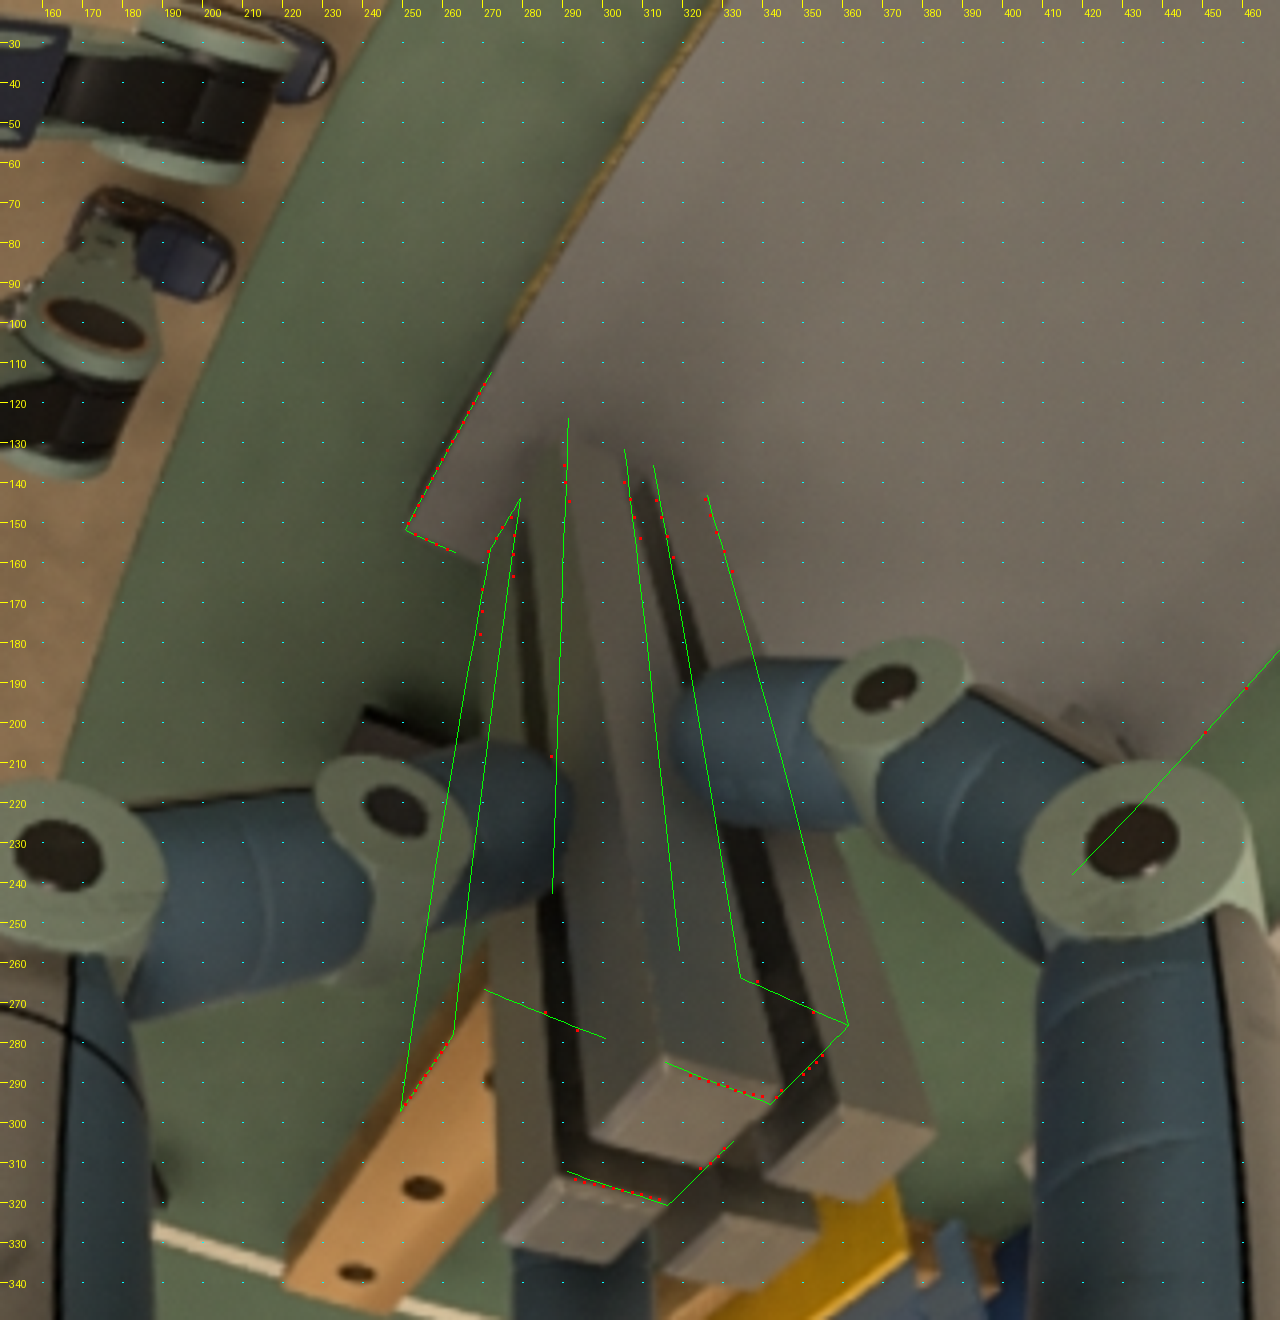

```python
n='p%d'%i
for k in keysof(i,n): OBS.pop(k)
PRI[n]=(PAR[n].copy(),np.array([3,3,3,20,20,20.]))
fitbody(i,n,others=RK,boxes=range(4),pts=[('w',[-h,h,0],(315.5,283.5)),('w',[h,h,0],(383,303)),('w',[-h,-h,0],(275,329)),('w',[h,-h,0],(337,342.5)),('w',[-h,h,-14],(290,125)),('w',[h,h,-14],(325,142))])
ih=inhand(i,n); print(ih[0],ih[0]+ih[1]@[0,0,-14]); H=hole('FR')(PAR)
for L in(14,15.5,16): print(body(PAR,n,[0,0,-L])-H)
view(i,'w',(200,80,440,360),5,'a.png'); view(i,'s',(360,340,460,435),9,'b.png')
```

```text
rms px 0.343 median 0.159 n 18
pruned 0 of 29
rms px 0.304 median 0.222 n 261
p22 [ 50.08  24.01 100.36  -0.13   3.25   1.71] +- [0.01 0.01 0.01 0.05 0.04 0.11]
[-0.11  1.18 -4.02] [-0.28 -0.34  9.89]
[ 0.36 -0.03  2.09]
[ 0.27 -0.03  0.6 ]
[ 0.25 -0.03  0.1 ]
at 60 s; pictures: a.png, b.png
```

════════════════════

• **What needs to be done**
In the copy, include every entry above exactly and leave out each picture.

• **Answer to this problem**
```python
n='p%d'%i
for k in keysof(i,n): OBS.pop(k)
PRI[n]=(PAR[n].copy(),np.array([3,3,3,20,20,20.]))
fitbody(i,n,others=RK,boxes=range(4),pts=[('w',[-h,h,0],(315.5,283.5)),('w',[h,h,0],(383,303)),('w',[-h,-h,0],(275,329)),('w',[h,-h,0],(337,342.5)),('w',[-h,h,-14],(290,125)),('w',[h,h,-14],(325,142))])
ih=inhand(i,n); print(ih[0],ih[0]+ih[1]@[0,0,-14]); H=hole('FR')(PAR)
for L in(14,15.5,16): print(body(PAR,n,[0,0,-L])-H)
view(i,'w',(200,80,440,360),5,'a.png'); view(i,'s',(360,340,460,435),9,'b.png')
```

```text
rms px 0.343 median 0.159 n 18
pruned 0 of 29
rms px 0.304 median 0.222 n 261
p22 [ 50.08  24.01 100.36  -0.13   3.25   1.71] +- [0.01 0.01 0.01 0.05 0.04 0.11]
[-0.11  1.18 -4.02] [-0.28 -0.34  9.89]
[ 0.36 -0.03  2.09]
[ 0.27 -0.03  0.6 ]
[ 0.25 -0.03  0.1 ]
at 60 s; pictures: a.png, b.png
```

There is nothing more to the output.